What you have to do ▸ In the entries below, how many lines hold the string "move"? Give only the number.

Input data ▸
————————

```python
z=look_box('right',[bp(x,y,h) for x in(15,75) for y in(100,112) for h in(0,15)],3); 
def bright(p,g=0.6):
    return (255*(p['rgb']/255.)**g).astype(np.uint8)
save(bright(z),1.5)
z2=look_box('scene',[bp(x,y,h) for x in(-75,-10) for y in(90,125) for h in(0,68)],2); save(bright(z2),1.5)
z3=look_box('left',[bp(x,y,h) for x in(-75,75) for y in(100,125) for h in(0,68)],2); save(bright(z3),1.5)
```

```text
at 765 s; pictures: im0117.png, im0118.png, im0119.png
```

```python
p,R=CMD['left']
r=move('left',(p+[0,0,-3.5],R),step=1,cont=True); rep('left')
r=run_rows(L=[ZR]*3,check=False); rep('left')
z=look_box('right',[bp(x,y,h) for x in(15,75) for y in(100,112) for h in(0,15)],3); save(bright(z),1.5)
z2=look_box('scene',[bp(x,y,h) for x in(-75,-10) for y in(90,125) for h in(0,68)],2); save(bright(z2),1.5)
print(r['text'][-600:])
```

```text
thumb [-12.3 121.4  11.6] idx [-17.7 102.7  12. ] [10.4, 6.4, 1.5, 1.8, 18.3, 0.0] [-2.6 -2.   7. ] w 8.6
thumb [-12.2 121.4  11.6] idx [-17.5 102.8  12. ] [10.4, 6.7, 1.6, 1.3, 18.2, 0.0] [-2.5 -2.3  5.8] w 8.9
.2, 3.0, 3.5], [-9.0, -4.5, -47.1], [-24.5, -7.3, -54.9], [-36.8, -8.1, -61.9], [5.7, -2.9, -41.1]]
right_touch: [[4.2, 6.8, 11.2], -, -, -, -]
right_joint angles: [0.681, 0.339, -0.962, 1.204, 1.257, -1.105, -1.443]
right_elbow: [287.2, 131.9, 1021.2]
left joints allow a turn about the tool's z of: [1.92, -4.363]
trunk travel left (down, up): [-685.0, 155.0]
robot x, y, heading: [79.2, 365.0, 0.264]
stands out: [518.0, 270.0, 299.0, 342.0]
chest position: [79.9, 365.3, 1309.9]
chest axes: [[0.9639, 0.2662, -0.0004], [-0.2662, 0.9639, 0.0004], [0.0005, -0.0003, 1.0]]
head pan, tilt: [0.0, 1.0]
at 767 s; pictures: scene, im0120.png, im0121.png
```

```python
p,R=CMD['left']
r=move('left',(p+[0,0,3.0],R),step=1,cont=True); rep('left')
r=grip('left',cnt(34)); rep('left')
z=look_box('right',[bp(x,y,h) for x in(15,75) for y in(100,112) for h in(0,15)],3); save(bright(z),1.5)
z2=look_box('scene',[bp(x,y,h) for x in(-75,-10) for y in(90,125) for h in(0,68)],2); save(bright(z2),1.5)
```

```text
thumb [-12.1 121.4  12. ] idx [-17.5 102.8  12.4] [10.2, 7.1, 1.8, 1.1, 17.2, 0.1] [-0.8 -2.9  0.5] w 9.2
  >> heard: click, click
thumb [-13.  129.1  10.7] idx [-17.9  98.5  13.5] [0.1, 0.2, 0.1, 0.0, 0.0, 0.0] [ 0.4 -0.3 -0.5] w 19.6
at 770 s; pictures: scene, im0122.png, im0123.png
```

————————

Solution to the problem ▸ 2